Y salió, llamando al mayordomo. Ella le oyó, a lo lejos, diciendo a aquel hombre abominable que no le permitiese salir de la fortaleza mientras él estuviese en la guerra. Temblorosa, regresó despacio al dormitorio que había compartido con Pompeyo durante dos años y medio como primera esposa, alguien provisional e inadecuado para darle hijos. ¿Cómo no se lo habría imaginado, cuando se preguntaba por qué él siempre acababa dejándole un charco pegajoso encima, que luego tenía que limpiarse?
Comenzaban a brotarle las lágrimas. No tardarían en caer, y en cuanto lo hicieran, serían incontenibles durante horas.
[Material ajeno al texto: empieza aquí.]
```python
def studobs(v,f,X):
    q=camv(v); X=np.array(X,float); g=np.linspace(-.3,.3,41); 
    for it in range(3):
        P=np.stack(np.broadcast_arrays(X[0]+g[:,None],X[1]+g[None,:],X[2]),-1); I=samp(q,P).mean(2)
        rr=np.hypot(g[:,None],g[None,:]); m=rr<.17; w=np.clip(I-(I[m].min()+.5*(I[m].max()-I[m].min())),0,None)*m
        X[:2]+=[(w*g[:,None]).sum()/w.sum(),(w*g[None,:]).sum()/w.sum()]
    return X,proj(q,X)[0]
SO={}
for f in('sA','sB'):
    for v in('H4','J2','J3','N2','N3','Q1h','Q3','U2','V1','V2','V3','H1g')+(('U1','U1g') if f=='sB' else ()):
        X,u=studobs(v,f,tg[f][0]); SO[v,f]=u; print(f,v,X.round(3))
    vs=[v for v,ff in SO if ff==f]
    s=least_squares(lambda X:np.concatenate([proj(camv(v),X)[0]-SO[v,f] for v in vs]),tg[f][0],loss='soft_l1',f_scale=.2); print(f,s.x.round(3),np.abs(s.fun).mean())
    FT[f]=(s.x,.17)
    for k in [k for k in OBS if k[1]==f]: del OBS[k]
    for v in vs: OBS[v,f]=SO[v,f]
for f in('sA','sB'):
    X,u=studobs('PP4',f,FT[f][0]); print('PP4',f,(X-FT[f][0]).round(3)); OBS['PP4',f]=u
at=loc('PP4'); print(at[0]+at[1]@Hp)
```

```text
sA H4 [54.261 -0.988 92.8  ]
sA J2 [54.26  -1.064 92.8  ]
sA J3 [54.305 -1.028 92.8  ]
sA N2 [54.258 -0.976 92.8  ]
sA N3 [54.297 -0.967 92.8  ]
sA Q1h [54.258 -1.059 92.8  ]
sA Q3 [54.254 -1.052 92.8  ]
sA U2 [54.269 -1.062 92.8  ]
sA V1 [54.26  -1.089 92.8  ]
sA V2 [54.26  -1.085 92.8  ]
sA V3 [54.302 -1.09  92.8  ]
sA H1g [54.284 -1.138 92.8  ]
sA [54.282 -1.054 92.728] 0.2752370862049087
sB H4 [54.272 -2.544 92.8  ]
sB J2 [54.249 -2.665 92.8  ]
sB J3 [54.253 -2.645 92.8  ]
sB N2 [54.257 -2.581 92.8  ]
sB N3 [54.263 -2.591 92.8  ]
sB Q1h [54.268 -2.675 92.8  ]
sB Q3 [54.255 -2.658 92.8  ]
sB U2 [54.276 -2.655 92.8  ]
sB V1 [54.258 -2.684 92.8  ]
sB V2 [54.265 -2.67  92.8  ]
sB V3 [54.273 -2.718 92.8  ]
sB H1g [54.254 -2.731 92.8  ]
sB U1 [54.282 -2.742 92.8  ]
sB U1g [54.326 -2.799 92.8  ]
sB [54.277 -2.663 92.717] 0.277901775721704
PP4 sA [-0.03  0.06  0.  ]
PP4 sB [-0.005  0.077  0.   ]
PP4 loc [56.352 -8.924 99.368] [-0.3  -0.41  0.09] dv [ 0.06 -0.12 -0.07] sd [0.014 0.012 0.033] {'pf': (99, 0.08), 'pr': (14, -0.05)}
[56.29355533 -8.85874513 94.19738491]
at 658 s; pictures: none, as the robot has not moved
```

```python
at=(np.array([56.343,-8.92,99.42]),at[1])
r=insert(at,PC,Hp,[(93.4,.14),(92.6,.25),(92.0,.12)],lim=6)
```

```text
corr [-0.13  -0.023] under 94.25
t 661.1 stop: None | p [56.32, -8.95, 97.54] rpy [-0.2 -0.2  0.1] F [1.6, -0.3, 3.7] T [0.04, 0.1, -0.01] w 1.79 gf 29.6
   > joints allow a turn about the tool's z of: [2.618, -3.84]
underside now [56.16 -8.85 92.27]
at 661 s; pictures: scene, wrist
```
La desilusión antes de que el amor hubiera perdido su aspecto más atractivo era terrible.
Oyó otro de aquellos chillidos bárbaros que ponían los pelos de punta, y la voz de Pompeyo gritando: «¡Marcho a la guerra! ¡Marcho a la guerra! ¡Sila ha desembarcado en Italia, y es la guerra!»
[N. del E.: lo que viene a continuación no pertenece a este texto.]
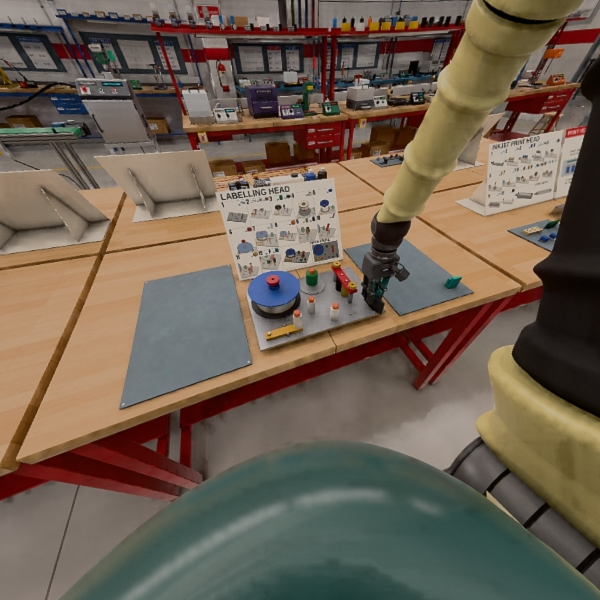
Apenas había amanecido cuando Pompeyo, con su armadura de plata reluciente y acompañado de su hermano de dieciocho años y de Varrón, se dirigió, encabezando un grupo de administradores y escribas, a la plaza del mercado de Auxinum, en donde plantó el estandarte de su padre, esperando con gran impaciencia a que sus secretarios se acomodaran tras una serie de mesas de caballete, con hojas de papel, plumas y piedras de tinta disueltas en gruesos tinteros de piedra.
Cuando todo estuvo listo, ya se había congregado una apretada multitud que desbordaba el espacio de la plaza y llenaba las calles vecinas. Pompeyo se encaramó ágilmente a una especie de podio que había detrás del estandarte de su padre Pompeyo Estrabón.
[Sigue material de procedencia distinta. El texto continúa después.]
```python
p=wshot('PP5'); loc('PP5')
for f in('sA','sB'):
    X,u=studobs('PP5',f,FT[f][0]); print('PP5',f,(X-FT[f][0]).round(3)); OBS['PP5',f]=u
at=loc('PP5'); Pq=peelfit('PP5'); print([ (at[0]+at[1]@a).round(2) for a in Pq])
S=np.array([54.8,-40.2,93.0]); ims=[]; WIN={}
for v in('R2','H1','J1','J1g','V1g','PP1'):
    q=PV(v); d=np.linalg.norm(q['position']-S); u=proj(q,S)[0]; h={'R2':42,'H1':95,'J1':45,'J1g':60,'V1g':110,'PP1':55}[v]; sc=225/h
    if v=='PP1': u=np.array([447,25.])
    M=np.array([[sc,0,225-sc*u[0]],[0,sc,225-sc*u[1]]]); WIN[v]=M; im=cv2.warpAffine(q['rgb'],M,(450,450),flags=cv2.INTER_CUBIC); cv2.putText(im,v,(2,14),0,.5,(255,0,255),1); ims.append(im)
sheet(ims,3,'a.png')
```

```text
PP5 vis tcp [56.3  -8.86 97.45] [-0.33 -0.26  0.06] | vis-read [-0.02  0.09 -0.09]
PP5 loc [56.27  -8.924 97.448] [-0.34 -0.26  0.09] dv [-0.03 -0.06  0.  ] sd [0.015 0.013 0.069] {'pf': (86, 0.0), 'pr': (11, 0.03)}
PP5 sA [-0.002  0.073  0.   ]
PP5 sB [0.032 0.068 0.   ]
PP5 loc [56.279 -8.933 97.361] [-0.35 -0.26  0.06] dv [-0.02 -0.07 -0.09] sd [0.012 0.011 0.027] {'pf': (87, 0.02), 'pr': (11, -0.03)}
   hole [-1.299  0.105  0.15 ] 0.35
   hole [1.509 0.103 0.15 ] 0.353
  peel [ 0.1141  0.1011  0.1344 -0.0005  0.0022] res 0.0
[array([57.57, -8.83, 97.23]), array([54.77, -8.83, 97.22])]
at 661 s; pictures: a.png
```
– ¡Bien, ha llegado la hora! -gritó-. ¡Lucio Cornelio Sila ha desembarcado en Brundisium para reclamar sus derechos… un ininterrumpido imperium, un triunfo y el privilegio de depositar sus laureles a los pies de Júpiter Optimus Maximus dentro del Capitolio de Roma! El año pasado, justo por estas fechas, el otro Lucio Cornelio, el apellidado Cinna, no se encontraba muy lejos de aquí intentando reclutar para su causa a los veteranos de mi padre. No lo consiguió y halló la muerte. Y hoy aquí estoy yo, teniendo ante mí a muchos veteranos de mi padre. ¡Yo soy su heredero! Sus hombres son mis hombres; su pasado es mi porvenir, y voy a marchar a Brundisium para luchar con Sila, para que haga prevalecer su derecho. ¿Quiénes quieren seguirme?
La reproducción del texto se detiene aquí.